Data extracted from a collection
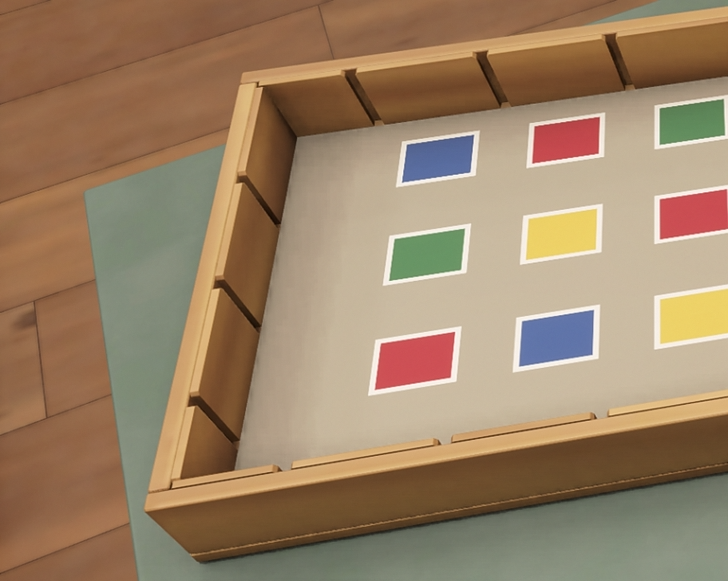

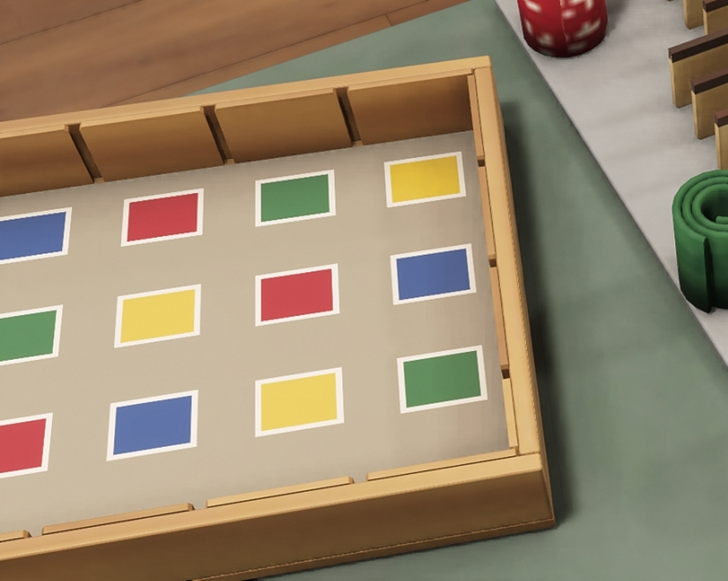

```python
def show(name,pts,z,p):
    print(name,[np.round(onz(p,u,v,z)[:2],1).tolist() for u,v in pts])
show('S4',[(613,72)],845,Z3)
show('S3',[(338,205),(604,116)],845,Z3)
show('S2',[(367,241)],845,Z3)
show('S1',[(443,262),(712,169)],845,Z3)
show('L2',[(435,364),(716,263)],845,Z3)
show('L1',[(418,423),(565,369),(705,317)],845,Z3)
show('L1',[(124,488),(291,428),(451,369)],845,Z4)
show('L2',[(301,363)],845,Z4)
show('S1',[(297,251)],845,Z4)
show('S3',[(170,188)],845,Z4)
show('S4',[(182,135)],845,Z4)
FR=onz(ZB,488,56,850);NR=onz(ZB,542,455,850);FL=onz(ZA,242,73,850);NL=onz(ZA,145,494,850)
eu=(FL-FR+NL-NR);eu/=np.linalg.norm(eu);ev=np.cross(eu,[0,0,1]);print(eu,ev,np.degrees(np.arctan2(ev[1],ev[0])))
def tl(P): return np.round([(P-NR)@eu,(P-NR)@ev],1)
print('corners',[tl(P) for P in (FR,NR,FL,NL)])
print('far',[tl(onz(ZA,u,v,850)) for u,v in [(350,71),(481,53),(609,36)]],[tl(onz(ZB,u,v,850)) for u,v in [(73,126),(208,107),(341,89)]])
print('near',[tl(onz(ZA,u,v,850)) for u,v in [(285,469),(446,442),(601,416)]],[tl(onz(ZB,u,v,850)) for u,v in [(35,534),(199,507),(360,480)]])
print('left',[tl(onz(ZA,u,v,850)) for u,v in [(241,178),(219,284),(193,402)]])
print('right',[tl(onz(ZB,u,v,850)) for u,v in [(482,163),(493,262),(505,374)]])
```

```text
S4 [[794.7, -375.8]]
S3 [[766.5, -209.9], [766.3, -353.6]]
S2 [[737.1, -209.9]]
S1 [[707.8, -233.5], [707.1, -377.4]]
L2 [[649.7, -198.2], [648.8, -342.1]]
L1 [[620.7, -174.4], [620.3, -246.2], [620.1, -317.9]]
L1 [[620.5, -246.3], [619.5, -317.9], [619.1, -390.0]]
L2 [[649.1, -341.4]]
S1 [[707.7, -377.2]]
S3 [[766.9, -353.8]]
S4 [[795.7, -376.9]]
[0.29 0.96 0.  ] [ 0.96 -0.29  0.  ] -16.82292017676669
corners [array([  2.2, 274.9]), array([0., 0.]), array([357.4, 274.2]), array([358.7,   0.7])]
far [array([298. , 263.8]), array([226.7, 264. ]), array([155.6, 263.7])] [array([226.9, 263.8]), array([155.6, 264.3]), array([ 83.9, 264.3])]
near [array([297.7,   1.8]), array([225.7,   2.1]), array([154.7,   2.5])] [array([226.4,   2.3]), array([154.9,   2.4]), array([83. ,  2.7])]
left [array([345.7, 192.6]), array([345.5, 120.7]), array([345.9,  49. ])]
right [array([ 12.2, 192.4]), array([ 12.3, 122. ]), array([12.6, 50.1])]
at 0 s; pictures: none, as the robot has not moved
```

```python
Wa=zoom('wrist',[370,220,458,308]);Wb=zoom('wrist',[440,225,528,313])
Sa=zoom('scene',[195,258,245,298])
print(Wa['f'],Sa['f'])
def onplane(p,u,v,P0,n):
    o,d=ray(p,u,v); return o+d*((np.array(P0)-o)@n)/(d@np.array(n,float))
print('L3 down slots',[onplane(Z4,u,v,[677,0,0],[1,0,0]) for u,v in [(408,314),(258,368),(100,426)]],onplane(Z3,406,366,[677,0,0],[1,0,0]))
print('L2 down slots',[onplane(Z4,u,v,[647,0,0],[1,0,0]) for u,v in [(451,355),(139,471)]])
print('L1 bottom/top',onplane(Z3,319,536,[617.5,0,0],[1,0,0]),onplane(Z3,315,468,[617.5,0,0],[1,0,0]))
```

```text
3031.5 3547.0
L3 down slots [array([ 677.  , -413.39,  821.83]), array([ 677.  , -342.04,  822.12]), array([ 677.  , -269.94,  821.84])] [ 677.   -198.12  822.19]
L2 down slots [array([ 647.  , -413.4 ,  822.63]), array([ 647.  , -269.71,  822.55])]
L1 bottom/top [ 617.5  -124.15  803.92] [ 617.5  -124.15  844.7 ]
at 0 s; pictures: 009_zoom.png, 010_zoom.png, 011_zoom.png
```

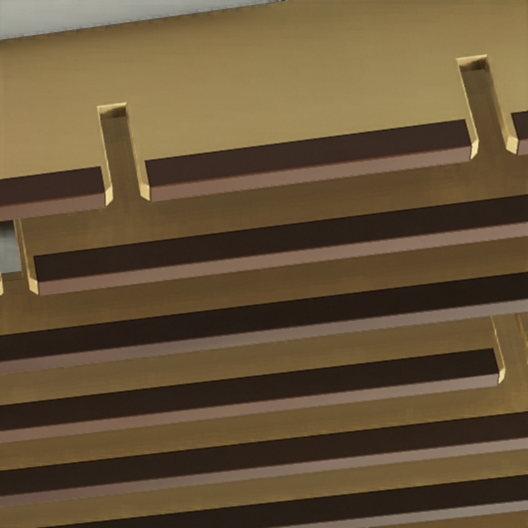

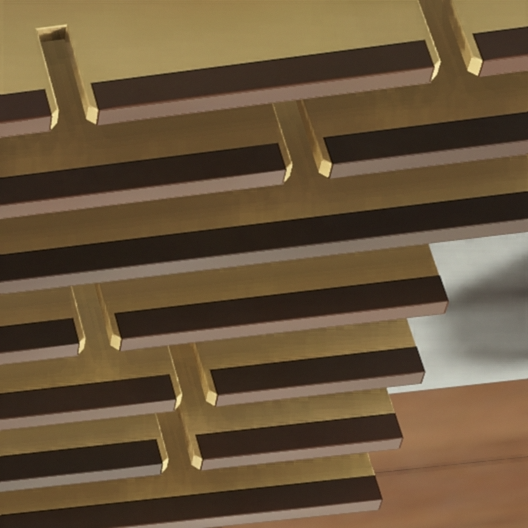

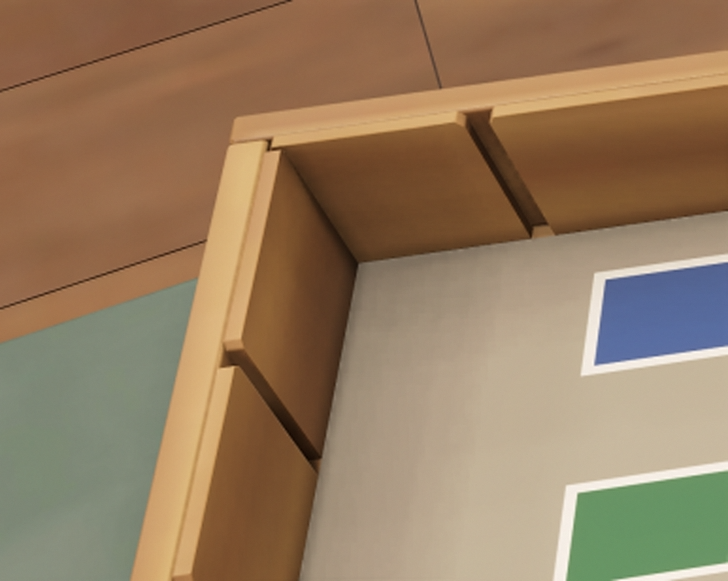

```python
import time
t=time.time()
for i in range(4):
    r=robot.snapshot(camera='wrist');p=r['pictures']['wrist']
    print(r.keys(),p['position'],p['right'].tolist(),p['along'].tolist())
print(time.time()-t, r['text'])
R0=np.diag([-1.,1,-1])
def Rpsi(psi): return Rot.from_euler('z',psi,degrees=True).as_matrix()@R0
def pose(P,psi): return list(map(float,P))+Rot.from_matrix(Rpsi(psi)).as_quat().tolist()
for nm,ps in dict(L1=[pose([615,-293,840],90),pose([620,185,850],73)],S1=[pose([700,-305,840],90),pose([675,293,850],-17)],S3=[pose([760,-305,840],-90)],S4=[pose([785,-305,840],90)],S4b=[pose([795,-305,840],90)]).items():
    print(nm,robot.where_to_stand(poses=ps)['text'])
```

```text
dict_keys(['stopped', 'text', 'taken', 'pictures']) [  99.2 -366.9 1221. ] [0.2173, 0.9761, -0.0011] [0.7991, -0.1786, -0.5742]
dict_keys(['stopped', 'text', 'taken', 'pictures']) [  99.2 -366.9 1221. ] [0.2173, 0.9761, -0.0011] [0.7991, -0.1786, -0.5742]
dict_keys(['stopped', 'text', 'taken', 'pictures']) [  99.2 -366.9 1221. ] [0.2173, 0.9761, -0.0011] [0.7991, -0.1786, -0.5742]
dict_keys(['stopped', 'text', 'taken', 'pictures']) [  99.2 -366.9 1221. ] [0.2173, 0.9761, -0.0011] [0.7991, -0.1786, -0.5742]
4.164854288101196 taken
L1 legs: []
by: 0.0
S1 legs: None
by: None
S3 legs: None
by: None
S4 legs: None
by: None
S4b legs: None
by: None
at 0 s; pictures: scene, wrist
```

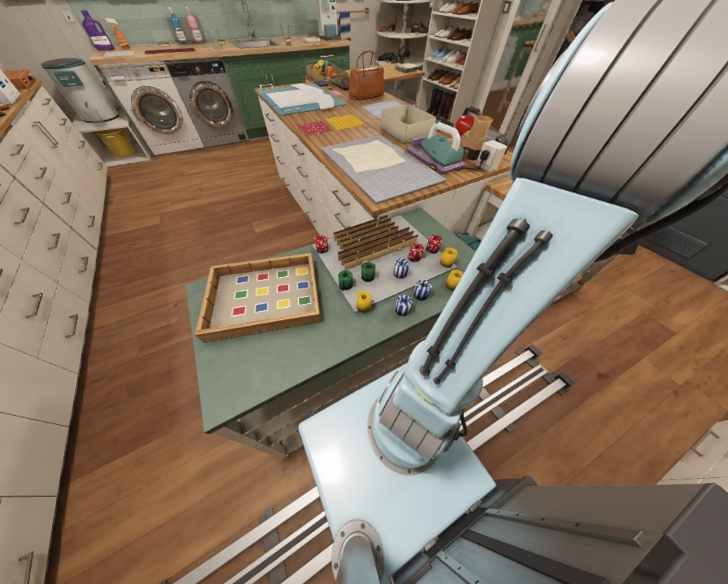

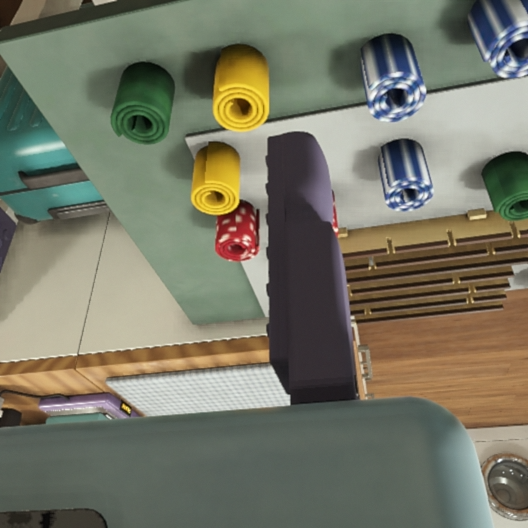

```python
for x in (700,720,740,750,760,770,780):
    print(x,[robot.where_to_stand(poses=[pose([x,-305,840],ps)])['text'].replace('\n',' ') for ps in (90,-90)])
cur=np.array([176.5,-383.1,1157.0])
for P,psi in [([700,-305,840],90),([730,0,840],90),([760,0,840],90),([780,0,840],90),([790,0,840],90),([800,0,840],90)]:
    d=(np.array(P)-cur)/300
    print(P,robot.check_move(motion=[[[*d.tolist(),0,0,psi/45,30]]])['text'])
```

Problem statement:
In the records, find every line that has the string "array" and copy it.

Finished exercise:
corners [array([  2.2, 274.9]), array([0., 0.]), array([357.4, 274.2]), array([358.7,   0.7])]
far [array([298. , 263.8]), array([226.7, 264. ]), array([155.6, 263.7])] [array([226.9, 263.8]), array([155.6, 264.3]), array([ 83.9, 264.3])]
near [array([297.7,   1.8]), array([225.7,   2.1]), array([154.7,   2.5])] [array([226.4,   2.3]), array([154.9,   2.4]), array([83. ,  2.7])]
left [array([345.7, 192.6]), array([345.5, 120.7]), array([345.9,  49. ])]
right [array([ 12.2, 192.4]), array([ 12.3, 122. ]), array([12.6, 50.1])]
    o,d=ray(p,u,v); return o+d*((np.array(P0)-o)@n)/(d@np.array(n,float))
L3 down slots [array([ 677.  , -413.39,  821.83]), array([ 677.  , -342.04,  822.12]), array([ 677.  , -269.94,  821.84])] [ 677.   -198.12  822.19]
L2 down slots [array([ 647.  , -413.4 ,  822.63]), array([ 647.  , -269.71,  822.55])]
cur=np.array([176.5,-383.1,1157.0])
    d=(np.array(P)-cur)/300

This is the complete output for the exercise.